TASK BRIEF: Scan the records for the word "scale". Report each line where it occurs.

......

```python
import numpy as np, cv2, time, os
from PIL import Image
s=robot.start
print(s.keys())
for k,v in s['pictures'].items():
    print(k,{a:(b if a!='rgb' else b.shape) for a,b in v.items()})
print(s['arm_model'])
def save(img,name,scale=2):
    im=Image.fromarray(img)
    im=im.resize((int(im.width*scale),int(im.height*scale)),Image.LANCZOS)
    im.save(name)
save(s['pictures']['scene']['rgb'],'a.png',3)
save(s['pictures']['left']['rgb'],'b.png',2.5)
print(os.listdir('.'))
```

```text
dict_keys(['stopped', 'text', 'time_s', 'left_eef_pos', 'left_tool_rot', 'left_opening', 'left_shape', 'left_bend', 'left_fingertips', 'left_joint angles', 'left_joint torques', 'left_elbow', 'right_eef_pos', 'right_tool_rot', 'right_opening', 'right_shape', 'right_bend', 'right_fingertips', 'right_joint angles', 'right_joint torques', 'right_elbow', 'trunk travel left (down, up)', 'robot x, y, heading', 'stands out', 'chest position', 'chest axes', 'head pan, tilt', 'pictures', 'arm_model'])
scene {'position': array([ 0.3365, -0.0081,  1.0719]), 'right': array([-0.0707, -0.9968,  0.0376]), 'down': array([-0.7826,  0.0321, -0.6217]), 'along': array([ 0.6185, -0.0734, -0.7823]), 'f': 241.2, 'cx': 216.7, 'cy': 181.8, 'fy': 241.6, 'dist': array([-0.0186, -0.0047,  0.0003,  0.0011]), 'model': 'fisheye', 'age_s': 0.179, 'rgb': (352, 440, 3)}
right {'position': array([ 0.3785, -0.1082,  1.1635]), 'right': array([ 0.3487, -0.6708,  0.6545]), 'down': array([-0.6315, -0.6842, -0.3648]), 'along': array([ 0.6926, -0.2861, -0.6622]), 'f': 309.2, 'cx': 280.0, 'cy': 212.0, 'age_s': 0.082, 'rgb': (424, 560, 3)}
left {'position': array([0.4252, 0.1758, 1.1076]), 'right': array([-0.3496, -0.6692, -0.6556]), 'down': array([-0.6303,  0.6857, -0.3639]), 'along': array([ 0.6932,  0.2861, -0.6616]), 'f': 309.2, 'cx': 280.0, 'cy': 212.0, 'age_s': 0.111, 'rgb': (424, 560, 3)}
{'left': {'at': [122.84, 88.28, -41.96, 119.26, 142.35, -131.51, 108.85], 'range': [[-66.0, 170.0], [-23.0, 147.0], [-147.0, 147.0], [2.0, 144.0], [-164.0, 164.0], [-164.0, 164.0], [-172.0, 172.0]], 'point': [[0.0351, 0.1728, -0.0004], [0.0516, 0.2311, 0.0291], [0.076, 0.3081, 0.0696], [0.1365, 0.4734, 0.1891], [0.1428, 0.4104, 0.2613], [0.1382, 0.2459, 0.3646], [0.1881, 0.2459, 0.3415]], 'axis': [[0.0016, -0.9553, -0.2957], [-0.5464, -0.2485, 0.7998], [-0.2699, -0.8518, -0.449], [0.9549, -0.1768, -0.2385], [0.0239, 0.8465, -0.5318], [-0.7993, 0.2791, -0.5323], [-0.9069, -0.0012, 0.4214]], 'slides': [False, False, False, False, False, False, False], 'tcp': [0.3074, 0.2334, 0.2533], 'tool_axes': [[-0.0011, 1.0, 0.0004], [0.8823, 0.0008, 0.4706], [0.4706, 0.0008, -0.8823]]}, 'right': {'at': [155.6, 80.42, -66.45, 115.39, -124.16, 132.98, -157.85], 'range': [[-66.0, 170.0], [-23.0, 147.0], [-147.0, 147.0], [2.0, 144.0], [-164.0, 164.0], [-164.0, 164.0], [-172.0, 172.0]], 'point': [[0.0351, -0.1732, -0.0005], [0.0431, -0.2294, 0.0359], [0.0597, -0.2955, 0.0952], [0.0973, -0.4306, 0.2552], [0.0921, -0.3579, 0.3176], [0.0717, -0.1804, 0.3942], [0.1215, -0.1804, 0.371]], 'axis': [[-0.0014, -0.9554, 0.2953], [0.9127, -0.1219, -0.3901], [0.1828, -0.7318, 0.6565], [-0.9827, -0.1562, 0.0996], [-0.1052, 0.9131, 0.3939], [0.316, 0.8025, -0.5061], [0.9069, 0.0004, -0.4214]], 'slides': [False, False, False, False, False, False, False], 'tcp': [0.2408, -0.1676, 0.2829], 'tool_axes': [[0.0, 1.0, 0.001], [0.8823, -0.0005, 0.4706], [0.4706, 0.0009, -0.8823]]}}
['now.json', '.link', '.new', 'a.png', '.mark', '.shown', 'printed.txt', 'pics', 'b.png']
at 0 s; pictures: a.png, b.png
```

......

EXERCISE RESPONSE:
def save(img,name,scale=2):
    im=im.resize((int(im.width*scale),int(im.height*scale)),Image.LANCZOS)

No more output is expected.